Tent and towels flap in the warm, steady, ocean breeze. Waves crash ashore and seagulls hover.
I mindlessly drag my feet through the sand in front of my chair, making valleys and hills and then flattening them out as I watch our son skim-boarding in the shallow water of low tide.
I taste the salt on my lips, and breathe in the warm air, relaxed.
I could sit here all day.
As my husband leaves the ocean, crossing the sand back to the tent, sweat beads on his face. He exhales and sits down next to me silently, looking straight ahead.
“Are you done?” I gently ask, curious if we’ve crossed his threshold.
“I’m done-done,” he responds, with an authenticity that I now appreciate.
He cannot sit here all day.
A day at the beach is not how my husband would choose to spend his time. He prefers to wake up on his vacation to a cool morning breeze and the sight of majestic mountains and lush valleys. Or to the sounds of a European city awakening – on this we both could agree.
It didn’t take long to learn this about him, but in our early days as a couple, I secretly hoped he would begin to enjoy the beach as much as I did. I grew up going to the South Carolina coast with my family, slathering Coppertone lotion all over my arms and legs, and swimming all day in the ocean or pool with my sister. I wanted that experience with my husband and our children.
Particularly when our children were little, it annoyed me that he didn’t want to go out and play with us, or to stay very long when he did.
So that he came out to sit on the sand and play in the water on this most recent beach day – or to agree to the trip in the first place – was a gift to me, even if he didn’t package it as such. And my unspoken gift in return was that I recognized it as a gift, instead of feeling irritated when he was done-done.
Finding that ease with each other and seeing those moments as gifts in our relationship took time, prayer, and introspection on my part.
We became one flesh when God united us as husband and wife 22 years ago, but we didn’t automatically or completely lose our individuality, our ego, our selfishness, or anything else that makes us human.
Two becoming one feels a little more complicated than Scripture makes it out to be.
He prefers vanilla ice cream; I prefer chocolate.

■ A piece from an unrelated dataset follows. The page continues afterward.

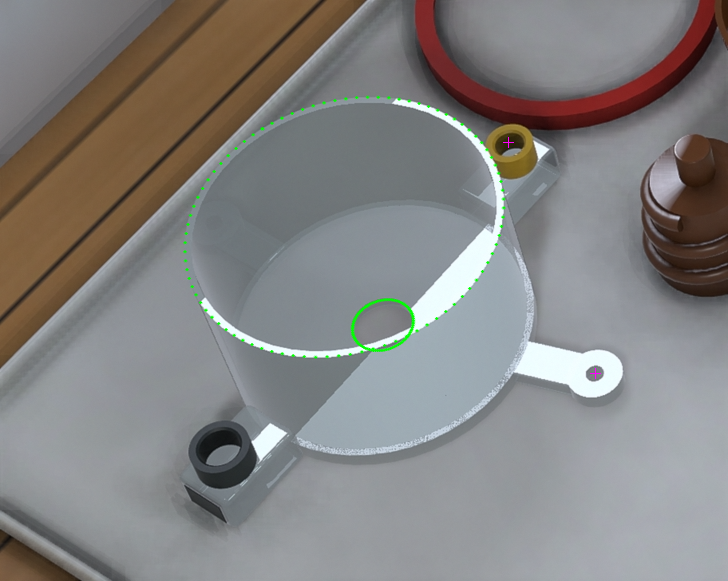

He likes spontaneity; I’m a planner. He’s an extrovert; I’m an introvert. He loves reruns of Law and Order; I’ve considered selling the TV. We have different parenting styles and faith backgrounds, different skills and different strengths. And even after all this time, we still are learning by the grace of God to use those differences and similarities for good, in partnership with each other, day by day, moment by moment.
We are different, and that’s just as God intended.
Marriage is a process, a bringing together of two individuals.
It’s the eventual, real-life realization that my relationship with my husband is my most important earthly connection. It’s important enough to ask as many babysitters as it takes in order to find one so that we can go on a date. It’s important enough to check with him before committing to an activity with family or friends. It’s important enough to consider his desires at least equally as important as my own.
It’s the knowledge that I cannot always be right and that when I am, I cannot hold onto that win like it’s a trophy. When I don’t get my own way, I cannot simultaneously act like a martyr and pour into our relationship.
It’s the daily battle to sacrifice the self for the whole.
It’s the daily reaffirmation of our commitment, whether spoken or unspoken.
And sometimes, simply, it’s the recognition that it’s time to pack up the beach chairs, because each shared moment, dream, and hope is a gift – even if it doesn’t last all day.